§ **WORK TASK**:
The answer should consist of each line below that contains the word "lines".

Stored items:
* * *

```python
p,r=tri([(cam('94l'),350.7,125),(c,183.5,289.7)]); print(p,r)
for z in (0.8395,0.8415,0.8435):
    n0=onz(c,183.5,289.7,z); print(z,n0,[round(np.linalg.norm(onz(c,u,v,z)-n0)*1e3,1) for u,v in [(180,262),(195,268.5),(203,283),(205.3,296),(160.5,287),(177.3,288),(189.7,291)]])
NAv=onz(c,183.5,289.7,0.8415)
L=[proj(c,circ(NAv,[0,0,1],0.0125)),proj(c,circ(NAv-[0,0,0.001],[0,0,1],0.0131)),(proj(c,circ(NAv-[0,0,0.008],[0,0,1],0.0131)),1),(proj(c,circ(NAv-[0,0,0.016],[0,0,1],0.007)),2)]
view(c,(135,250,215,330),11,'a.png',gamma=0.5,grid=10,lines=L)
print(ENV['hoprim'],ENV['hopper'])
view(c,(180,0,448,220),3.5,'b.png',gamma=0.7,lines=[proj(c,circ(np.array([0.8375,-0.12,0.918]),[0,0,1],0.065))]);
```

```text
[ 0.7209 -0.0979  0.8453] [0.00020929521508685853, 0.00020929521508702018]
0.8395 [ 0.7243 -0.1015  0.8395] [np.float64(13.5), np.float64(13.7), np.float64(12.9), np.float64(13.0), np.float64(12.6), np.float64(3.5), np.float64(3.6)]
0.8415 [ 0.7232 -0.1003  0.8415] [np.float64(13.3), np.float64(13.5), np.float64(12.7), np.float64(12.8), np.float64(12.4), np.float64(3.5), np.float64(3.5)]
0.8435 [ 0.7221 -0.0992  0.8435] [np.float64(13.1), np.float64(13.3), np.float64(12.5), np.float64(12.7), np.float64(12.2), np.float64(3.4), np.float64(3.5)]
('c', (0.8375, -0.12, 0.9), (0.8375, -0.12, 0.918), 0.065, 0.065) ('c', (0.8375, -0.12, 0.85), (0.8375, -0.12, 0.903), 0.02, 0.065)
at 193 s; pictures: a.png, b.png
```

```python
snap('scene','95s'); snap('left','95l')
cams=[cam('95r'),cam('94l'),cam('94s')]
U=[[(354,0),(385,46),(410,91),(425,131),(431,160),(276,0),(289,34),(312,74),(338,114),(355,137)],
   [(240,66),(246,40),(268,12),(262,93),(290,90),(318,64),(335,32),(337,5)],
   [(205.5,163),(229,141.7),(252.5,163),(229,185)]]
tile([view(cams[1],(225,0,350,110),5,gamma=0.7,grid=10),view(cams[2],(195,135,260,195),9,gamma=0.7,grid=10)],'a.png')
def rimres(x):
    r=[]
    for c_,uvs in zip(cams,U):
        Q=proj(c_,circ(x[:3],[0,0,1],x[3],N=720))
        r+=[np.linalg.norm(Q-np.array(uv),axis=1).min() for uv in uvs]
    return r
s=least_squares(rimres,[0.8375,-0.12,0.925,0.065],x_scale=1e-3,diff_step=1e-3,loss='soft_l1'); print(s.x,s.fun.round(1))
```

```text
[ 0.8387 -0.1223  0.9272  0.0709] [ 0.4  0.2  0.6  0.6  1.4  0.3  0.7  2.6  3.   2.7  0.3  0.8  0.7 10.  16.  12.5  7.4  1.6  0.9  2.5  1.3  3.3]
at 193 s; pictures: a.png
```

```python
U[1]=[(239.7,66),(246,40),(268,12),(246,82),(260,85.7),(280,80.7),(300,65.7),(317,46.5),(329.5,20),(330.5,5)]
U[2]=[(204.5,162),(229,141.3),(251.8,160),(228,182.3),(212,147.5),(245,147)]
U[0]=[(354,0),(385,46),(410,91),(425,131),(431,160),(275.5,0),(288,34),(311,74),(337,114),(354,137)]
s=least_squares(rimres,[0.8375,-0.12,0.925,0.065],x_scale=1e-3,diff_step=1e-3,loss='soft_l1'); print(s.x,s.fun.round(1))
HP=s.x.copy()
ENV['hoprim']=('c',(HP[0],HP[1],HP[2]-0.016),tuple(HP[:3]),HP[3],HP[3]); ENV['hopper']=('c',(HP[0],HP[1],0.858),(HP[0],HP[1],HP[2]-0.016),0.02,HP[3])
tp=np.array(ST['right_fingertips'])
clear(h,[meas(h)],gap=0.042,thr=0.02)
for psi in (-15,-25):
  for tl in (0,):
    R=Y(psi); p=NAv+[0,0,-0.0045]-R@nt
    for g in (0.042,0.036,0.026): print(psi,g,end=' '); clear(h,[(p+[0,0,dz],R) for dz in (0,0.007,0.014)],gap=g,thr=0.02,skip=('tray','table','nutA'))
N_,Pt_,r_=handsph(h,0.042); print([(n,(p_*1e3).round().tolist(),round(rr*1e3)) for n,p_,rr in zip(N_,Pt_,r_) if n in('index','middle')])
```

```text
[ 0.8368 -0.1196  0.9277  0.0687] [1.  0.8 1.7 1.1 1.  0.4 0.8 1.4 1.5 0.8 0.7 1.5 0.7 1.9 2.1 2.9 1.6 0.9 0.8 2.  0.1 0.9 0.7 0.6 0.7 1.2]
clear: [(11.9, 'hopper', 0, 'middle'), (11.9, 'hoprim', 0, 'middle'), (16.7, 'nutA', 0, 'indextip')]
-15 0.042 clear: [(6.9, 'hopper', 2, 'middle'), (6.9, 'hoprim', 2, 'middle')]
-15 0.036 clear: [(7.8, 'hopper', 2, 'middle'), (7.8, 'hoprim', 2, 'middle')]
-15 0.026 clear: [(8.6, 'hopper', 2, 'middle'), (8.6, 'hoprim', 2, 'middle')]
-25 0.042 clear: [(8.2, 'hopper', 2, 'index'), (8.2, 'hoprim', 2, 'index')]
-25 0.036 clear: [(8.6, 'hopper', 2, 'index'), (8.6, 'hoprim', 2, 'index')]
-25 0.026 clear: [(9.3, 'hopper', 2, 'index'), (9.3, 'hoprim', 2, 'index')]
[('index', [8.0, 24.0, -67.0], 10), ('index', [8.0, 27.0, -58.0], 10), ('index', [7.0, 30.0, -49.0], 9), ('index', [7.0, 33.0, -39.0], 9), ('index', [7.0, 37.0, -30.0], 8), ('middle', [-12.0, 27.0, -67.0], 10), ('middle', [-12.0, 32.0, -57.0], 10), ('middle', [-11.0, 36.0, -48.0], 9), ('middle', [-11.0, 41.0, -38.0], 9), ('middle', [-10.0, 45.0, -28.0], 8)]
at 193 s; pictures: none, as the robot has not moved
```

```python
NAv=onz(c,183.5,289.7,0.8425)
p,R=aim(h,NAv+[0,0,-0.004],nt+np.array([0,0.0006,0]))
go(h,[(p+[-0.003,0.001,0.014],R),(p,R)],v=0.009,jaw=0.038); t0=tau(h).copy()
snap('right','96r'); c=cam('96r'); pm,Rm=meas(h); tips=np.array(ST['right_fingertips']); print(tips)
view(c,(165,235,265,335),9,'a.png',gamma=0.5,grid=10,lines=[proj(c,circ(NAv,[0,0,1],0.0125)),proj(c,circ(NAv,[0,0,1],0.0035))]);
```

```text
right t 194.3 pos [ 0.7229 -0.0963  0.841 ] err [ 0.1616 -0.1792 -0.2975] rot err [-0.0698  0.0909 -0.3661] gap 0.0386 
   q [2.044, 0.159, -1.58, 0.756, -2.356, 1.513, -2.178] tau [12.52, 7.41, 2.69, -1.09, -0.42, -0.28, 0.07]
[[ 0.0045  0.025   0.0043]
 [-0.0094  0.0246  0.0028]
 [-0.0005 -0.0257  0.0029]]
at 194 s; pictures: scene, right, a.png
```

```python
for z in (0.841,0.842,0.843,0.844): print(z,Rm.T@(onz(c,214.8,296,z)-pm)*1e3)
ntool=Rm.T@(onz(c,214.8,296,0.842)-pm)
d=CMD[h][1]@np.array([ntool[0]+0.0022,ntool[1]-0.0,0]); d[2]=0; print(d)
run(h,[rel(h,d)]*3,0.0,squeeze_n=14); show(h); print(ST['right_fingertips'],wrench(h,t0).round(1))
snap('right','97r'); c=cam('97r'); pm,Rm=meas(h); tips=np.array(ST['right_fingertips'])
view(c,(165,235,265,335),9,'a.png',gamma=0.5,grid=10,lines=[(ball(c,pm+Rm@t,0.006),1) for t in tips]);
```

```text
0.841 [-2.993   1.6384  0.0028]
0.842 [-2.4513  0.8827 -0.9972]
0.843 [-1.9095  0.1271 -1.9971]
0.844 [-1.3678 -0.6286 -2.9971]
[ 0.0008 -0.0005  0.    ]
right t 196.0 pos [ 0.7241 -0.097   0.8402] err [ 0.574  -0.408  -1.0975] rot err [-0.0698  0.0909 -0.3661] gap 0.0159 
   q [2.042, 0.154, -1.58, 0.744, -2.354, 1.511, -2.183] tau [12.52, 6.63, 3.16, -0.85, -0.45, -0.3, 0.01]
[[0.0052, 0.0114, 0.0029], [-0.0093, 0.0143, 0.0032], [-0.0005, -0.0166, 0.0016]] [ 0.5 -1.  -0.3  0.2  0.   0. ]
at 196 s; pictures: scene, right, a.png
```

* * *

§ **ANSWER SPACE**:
view(c,(135,250,215,330),11,'a.png',gamma=0.5,grid=10,lines=L)
view(c,(180,0,448,220),3.5,'b.png',gamma=0.7,lines=[proj(c,circ(np.array([0.8375,-0.12,0.918]),[0,0,1],0.065))]);
view(c,(165,235,265,335),9,'a.png',gamma=0.5,grid=10,lines=[proj(c,circ(NAv,[0,0,1],0.0125)),proj(c,circ(NAv,[0,0,1],0.0035))]);
view(c,(165,235,265,335),9,'a.png',gamma=0.5,grid=10,lines=[(ball(c,pm+Rm@t,0.006),1) for t in tips]);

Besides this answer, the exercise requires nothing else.